The next was very odd. And it's a bit fuzzy since I was woken prematurely by a phone call. I find that the interrupted dreams lack the closure (and apparently, the clarity) of the completed ones. I remember that it was about counseling of some sort. And that I was grouped with a counselor, and a group of (3?) other much younger boys (maybe 10 years old or less), that were all corrupted by knowledge that they shouldn't have had. It was awkward. And there was water. I remember that. Because when it was your turn to speak, you went into the water. I sort of went between to stone things. It was kinda cozy, I guess, but shallow water. And quite murky. When it was the third person's turn (I was second), he didn't want to go in the water, because he was afraid. I started getting more comfortable, and playing around. I lifted a foot out of the water, over the (weird, huh) white carpet that was on the other side of the room where the conuselor (fairly young, maybe in his 20's, and seemingly inexperienced) was. He seemed shocked and yeled at me to get my foot back in the water before I got mud or something on teh carpet, and then we'd ALL be in trouble. So I pulled it back in.
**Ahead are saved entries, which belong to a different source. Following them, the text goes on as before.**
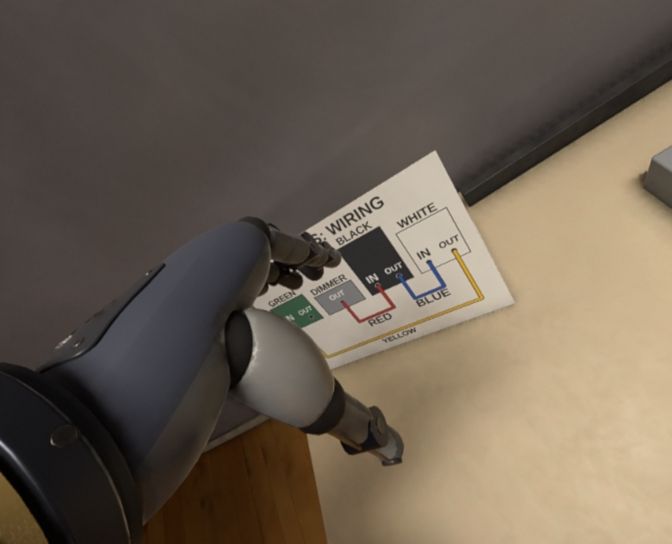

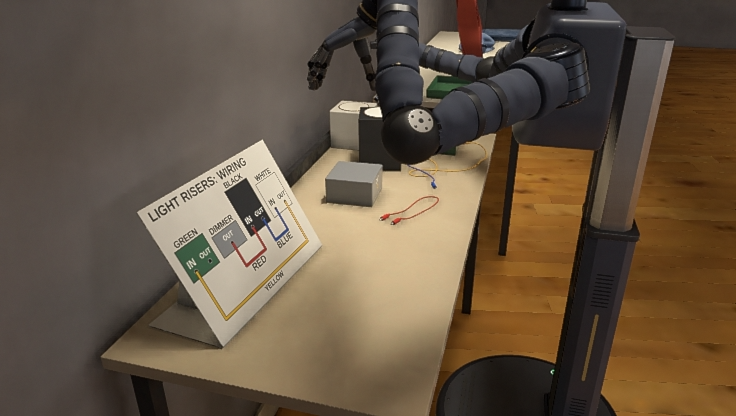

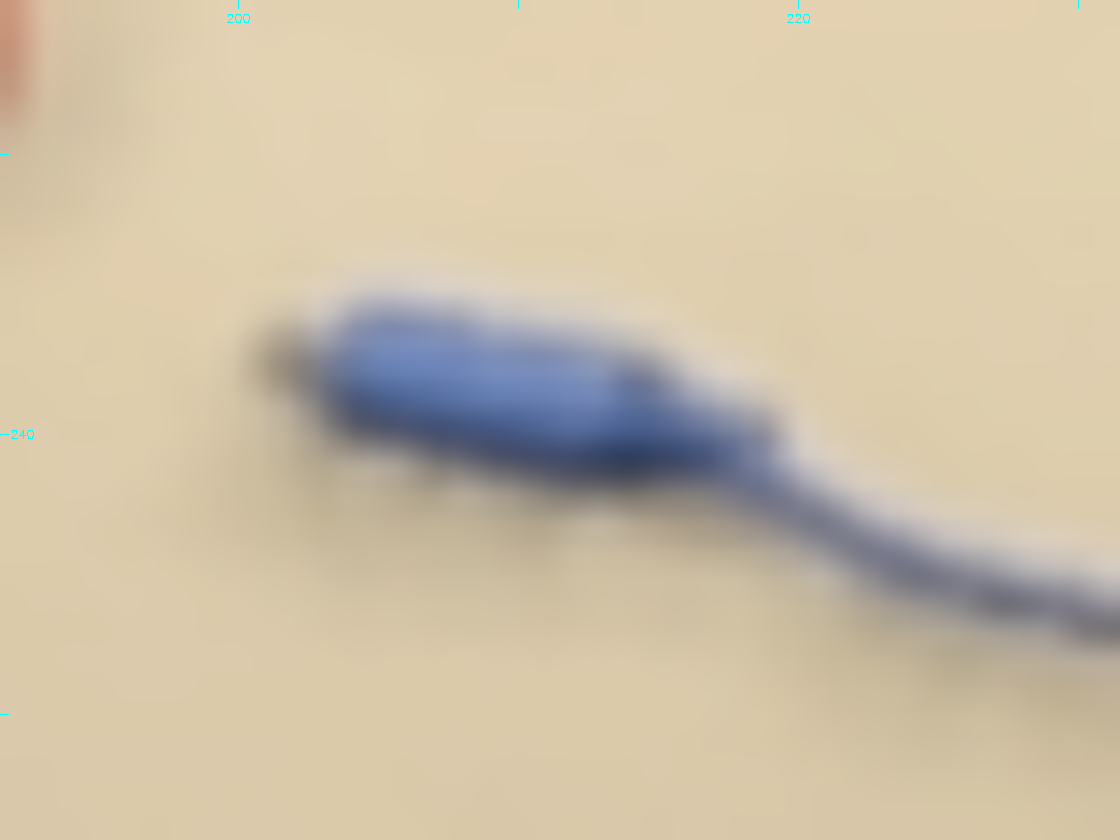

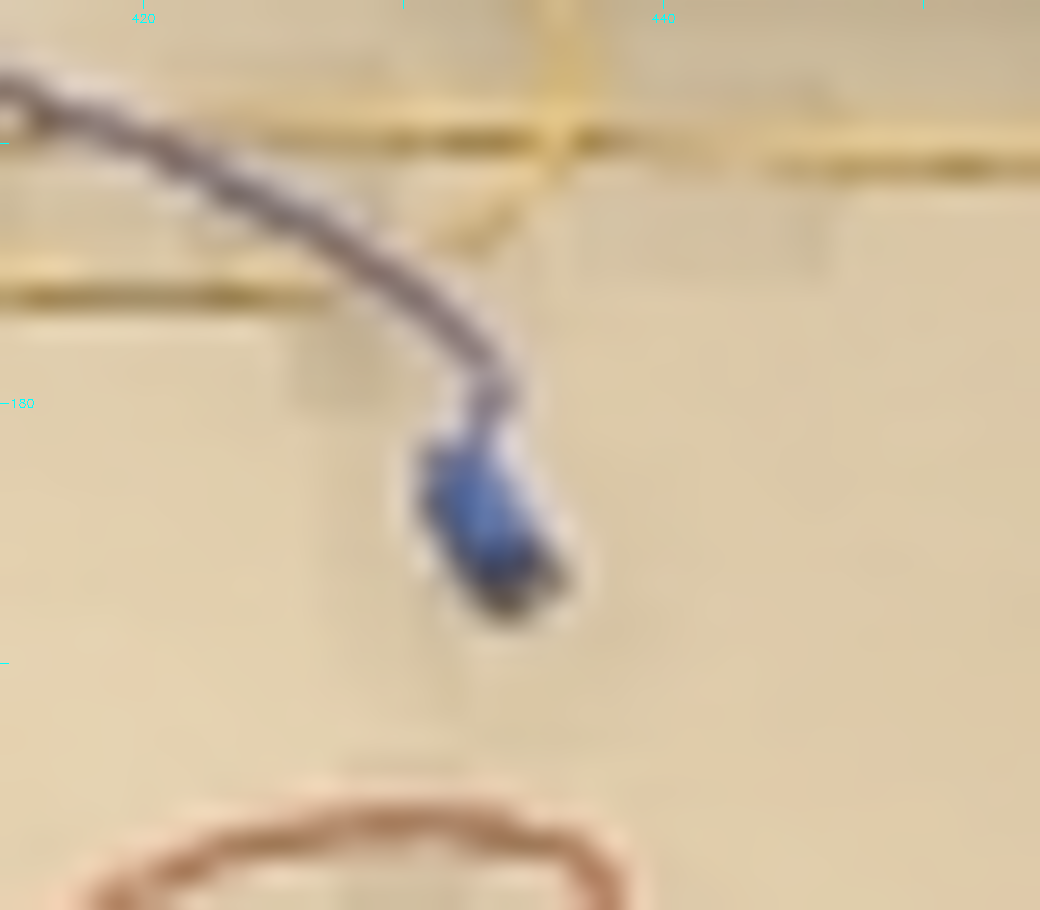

The counselor came to check the carpet, and was relieved that nothing had gotten on it, and said I was very lucky. And I was all like, psh, it's because I'm good. Then there was some joke about the first kid (who was a total perv), and how he shaved his balls. The councelor had been trying hard to get the boy to tell him where he learned all this stuff (and it was very awkward around the boy. Uncomfortable). The last thing I remember, before the dream faded, was the kid saying, quietly, 'It was a porn site...'
Then a phone call, in real life, and that was the end of that.